All materials are included. You do not need to buy supplies:

  • Watercolour sets (pan and tube)
  • Drawing paper, watercolour paper, mixed media paper
  • Ink pens, brushes, charcoal, pencils
  • Clay (if available at the location)
  • Collage materials — magazines, papers, adhesives
  • Scissors, tape, fixative spray
  • Aprons and cleaning supplies

The materials are good quality — not professional grade, but sufficient for everything from quick sketching to sustained painting. The point is to remove the barrier of supply acquisition.

What to Bring

Essential

  • Comfortable clothing you don't mind ruining. Paint gets on everything. Bring older clothing in layers. The Himalayas are colder than you expect, especially mornings and evenings.
  • Warm layers. Even in summer, mountain evenings cool to 10–16°C. A fleece or light jacket is essential.
  • Rain protection. If travelling in monsoon months (July–September), a waterproof jacket is necessary. Rain does not cancel the retreat — it changes the palette.
  • Closed shoes and walking shoes. For outdoor sketching and forest walks. Sandals for around the retreat house.
  • Journal and pen. Non-negotiable. You will want to write — not about art theory, but about what emerges during the process.
  • Personal medication. The retreat house has basic first aid but not pharmacy-level supplies.
  • Sun protection. Hat, sunscreen (SPF 50+ at altitude), sunglasses. UV at 2,000m+ is significantly stronger than at sea level.
  • Headlamp or torch. For early morning walks and evening paths (mountain retreat houses may have limited outdoor lighting).

Optional but Recommended

  • Your own art materials if you have a preferred medium. Oil pastels, a favourite sketchbook, specific pencil grades, a portable watercolour set you know well.

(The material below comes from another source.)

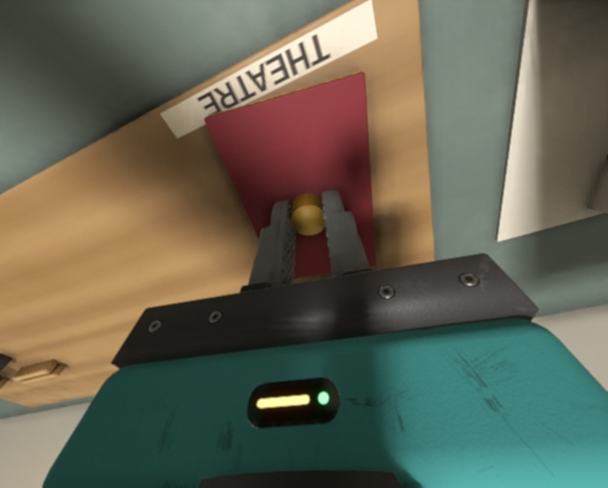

Familiar tools can be grounding when everything else is new.
  • A camera. For reference photos. Phones work, but a dedicated camera is better if you have one — it separates the photo impulse from the phone-checking impulse.
  • A book. For evenings. Something unrelated to art. Fiction works well. The brain needs contrast.
  • Earplugs and an eye mask. Mountain houses can be noisy (birds start early) and light (thin curtains).

What to Leave Behind

This list is as important as the packing list:

  • Work laptop. You will not need it. If you bring it "just in case," you will use it. Leave it home.
  • Art instruction books. This is not a study trip. You are not here to learn theory. You are here to create.
  • Expectations about what you will produce. The expectation of creating beautiful work is the inner critic's favourite weapon. Pack curiosity instead.
  • Your usual routine. The retreat has its own rhythm. Let it replace yours for the week.
  • Gifts and shopping mindset. You are not on holiday. The souvenirs you bring home are the pieces you created.

Climate-Specific Notes

Mussoorie (October): Warm days (18–22°C), cool nights (10–14°C). Light layers sufficient. Dry season — no rain gear needed.

Chakrata (June): Warm days (22–28°C), cool nights (12–16°C). Pre-monsoon — clear skies but occasional afternoon clouds. Insect repellent advised.

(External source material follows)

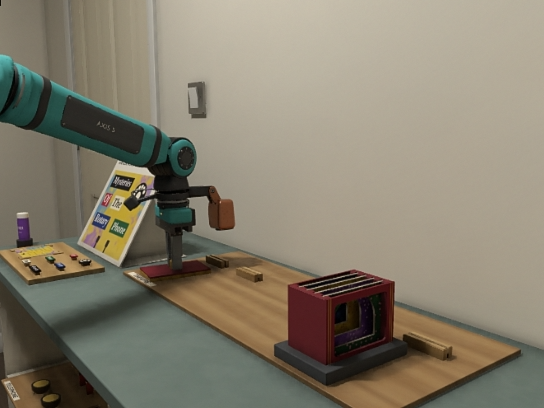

Rishikesh (April): Warm (25–32°C). Cotton clothing, sun protection essential. Minimal cold-weather gear needed.

Zanskar (June–August): High altitude (3,500m). Cold nights (0–8°C) even in summer. Warm clothing essential. Sunscreen critical (high-altitude UV). Altitude medication if prescribed.

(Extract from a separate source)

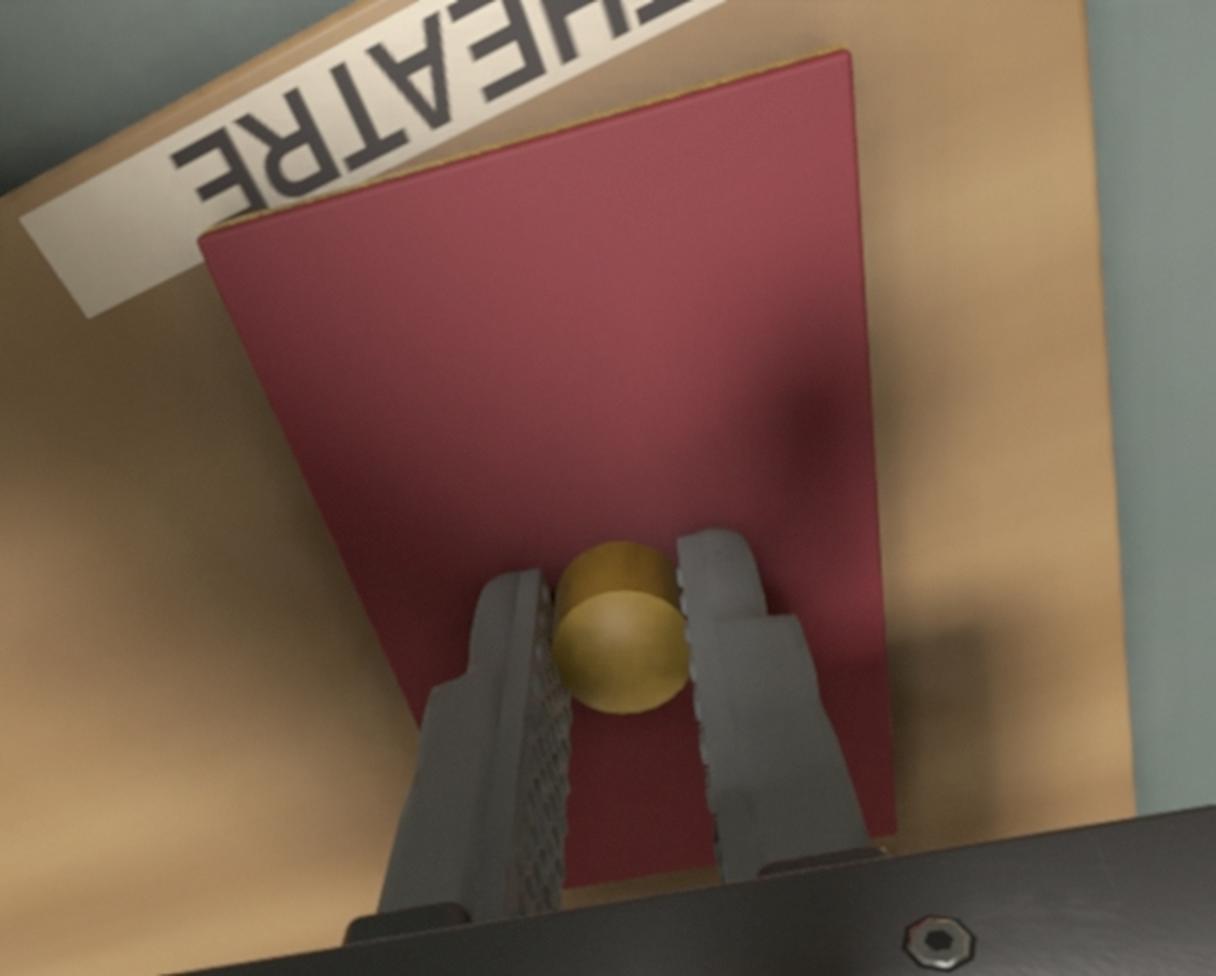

Sankri (May–June): Moderate (15–25°C). Forest environment. Layers for morning mists. Walking shoes for village paths and short treks.

The Philosophical Pack

Bring willingness. Bring curiosity. Bring the courage to create badly and keep going. Leave perfection, comparison, and the productivity mindset at home. Everything else — the materials, the food, the space — is provided. You just need to show up.